The major strength of our study is the availability of reliable data from several databases with national coverage and the ability to link data across those databases. Our cohort is therefore unselected and has a national coverage of the subject. In addition, our study on the relative risk of chromosomal aberrations in MZ and DZ twins versus singletons is, to our knowledge, the first of its kind with zygosity status of twin pairs with chromosomal aberrations being based on DNA examinations. Finally, our risk estimates can be compared directly to the overall population prevalence, as they are calculated at the individual level.
To summarize, our data showed no difference in risk of chromosomal aberrations between twins and singletons. However, the proportion of MZ pairs with chromosomal aberrations was significantly lower than expected. Furthermore, a tendency of a relative low risk of T21 among MZ twins was seen. A unifying explanation of these patterns could be that twins around conception actually may have an increased risk of chromosomal aberrations, but increased fetal mortality among especially MZ twins leads to no difference in risk among live-born twins and singletons.
Authors’ Contribution
Conception or design of the work: L. Kroeldrup, J. M. Hertz, C. Fagerberg, K. Christensen. Data acquisition, analysis, and interpretation: L. Kroeldrup, L. A. Larsen, C. Fagerberg, J. M. Hertz, K. Christensen. Drafting of the manuscript: L. Kroeldrup, L. A. Larsen, K. Christensen. Drafting of figures and tables: L. Kroeldrup, L. A. Larsen, K. Christensen. Critical review and final approval of the manuscript: all authors.
Acknowledgments
The authors thank Steen Gregersen for technical assistance and Jan Hansen at DCCR for continuing support. A special thanks to the late Mads Hollegaard at The NBS-Biobank, SSI, for his engagement, competent technical support and for readily facilitating the collection of DNA samples. This work was supported by the University of Southern Denmark; Region of Southern Denmark; Aase and Ejnar Danielsen Foundation; and A. P. Moeller and Wife Chastine Mc-Kinney Moeller's Foundation.
Conflict of Interest
None.
Ethical Standards
All procedures contributing to this work was approved by and comply with the ethical standards of the Danish Data Protection Agency (ID: 2012-41-0112) and the Scientific-Ethical Committee of Southern Denmark (ID: S-20130037).
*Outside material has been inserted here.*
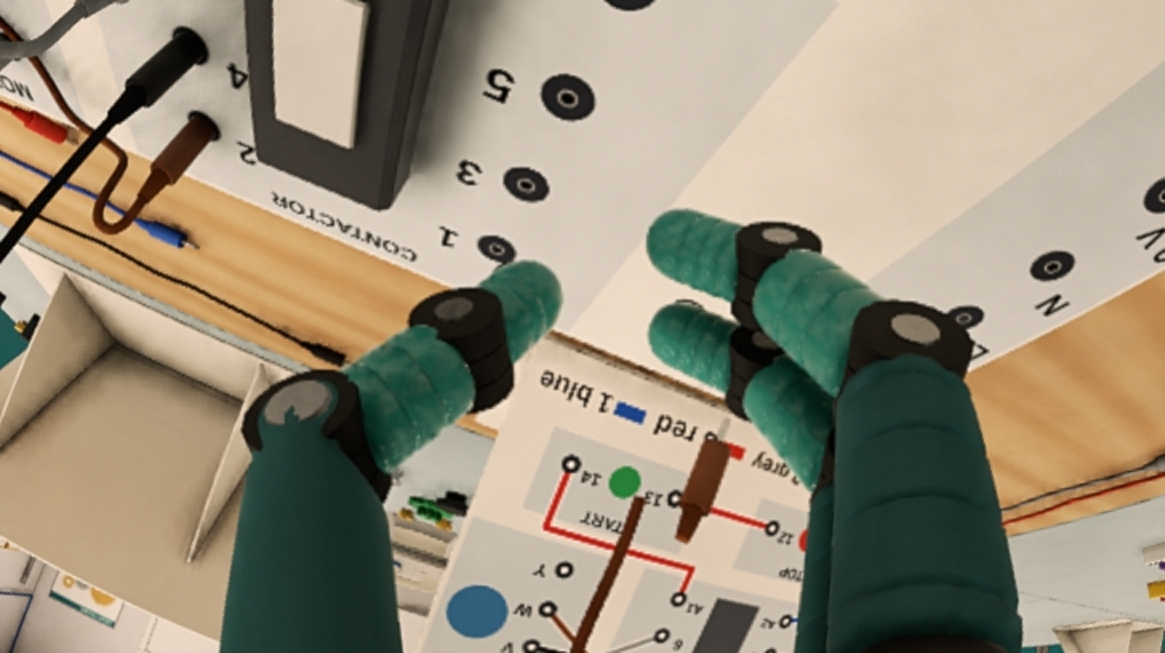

Appendix A Karyotypes in our data that we considered to be benign variants:
46,XYqh+; 46,XYqh-; 46,X,?Yqh-; 46,X,der(Y)?t(Y;15)(q11.2; p11); 46,XX,1qh+; 46,XX,9qh+; 46,XY,9qh+; 46,XY,9qh-; 46,XX,inv(9); 46,XY,inv(9); 46,XX,inv(9)(p13q21); 46,XY,inv(9) (p11q12); 46,XY,inv(9)(p11q13); 46,XX,inv(9),22ps+; 46,XY, var(15)(p13QFQ55); 46,XX,var(16)(q11.2); 46,XY,16qh+; 46, XY,var(21)(QFQ35); 46,XY,21ps+; 46,XX,22pss; 46,XY,22pss; 46,XX,22ps+; 46,XY,22ps+.
Appendix B Microsatellite markers used for zygosity analyses:
D10S1225, D8S1132, D1S518, D2S1384, D16S518, D18S1153, D21S1912, D5S1505, D20S471, D11S4102, D4S394, and D6S309.